Home > Aviation Charter issued in response to travel disruption

The UK government has published a new Aviation Passenger Charter, informing leisure and business passengers of their rights and responsibilities and what they can reasonably expect of the aviation industry when flying.

Published in response to the widespread travel disruption seen this year at airports in the UK and around the world since the easing of Covid-19 restrictions, the charter is described as “a one-stop guide for passengers”. Breaking down the passenger journey into stages, the charter provides information on planning and booking a trip, travelling to and from the airport, taking a flight and returning to the UK, and what to do if things don’t work out as planned.

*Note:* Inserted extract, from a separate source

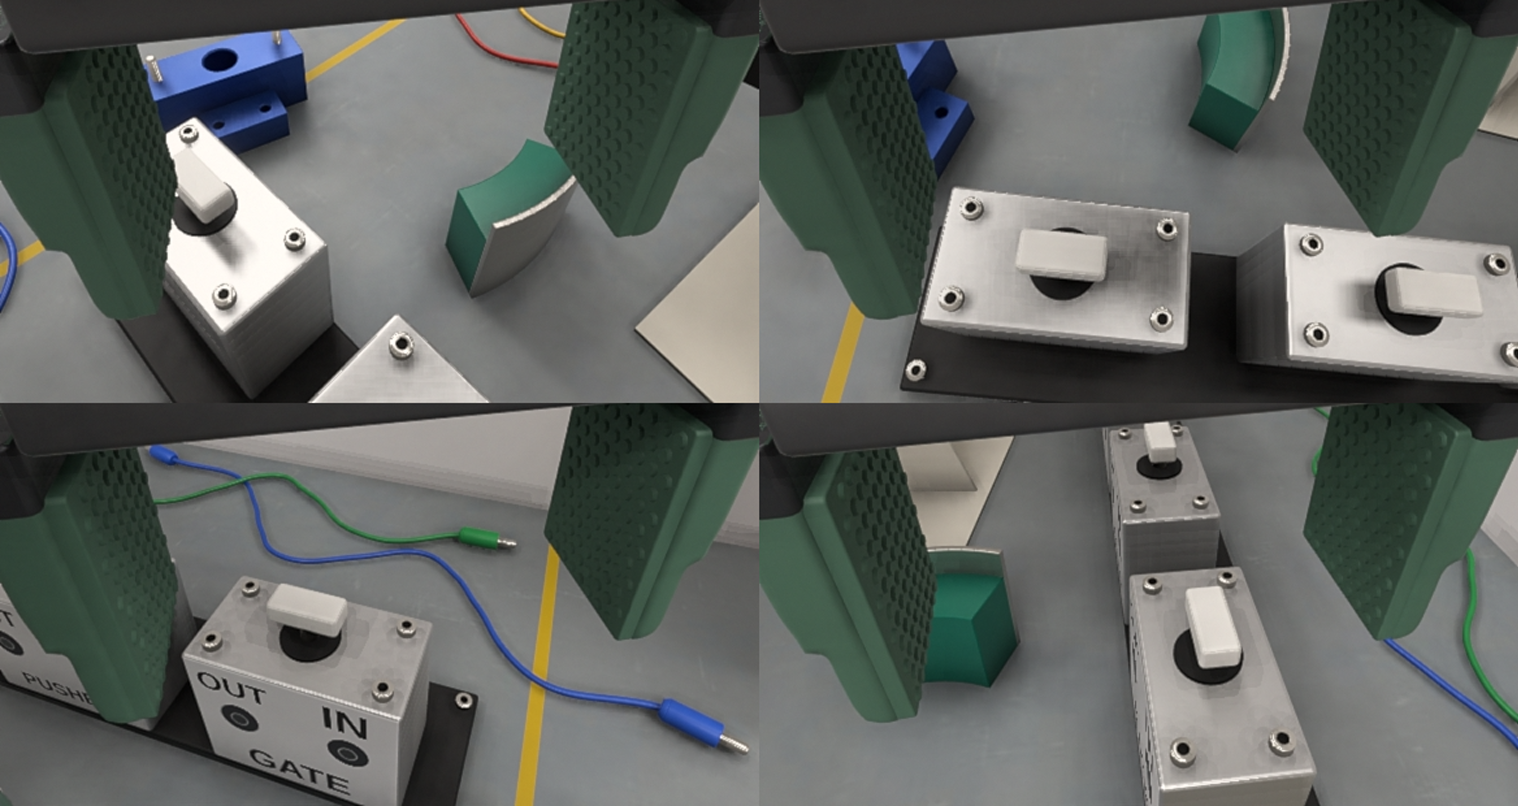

The new charter covers passenger rights when making a booking, including the expectation for airlines to provide a breakdown of all taxes and charges, the rights for disabled passengers and those with reduced mobility, and the compensation available in the event of delays or cancellations. It does not include any new rights and is not intended to be “a legally enforceable document” – instead it outlines current rights and brings together existing information and legislation into one place for travellers. The full charter, alongside a shorter summary of passenger rights can be seen at: gov.uk/government/publications/aviation-passenger-charter.

The Aviation Passenger Charter was promised as part of The Department for Transport’s 22-point plan, which was drawn up to minimise aviation disruption this summer. In a series of measures, the 22-point plan was split into three areas: ensuring industry delivers a realistic summer schedule; supporting passengers; and supporting industry to recruit, retain and train staff.

Travel Places Managing Director, Nick Warren, welcomed the charter and the 22-point plan but said more work is needed to support both passengers and the industry going forward:

“We appreciate the efforts being taken in the launch of this charter, which will help passengers better understand their rights when things go wrong. However, our industry was one of the most impacted during the pandemic and we continue to face some of the biggest challenges we’ve ever experienced.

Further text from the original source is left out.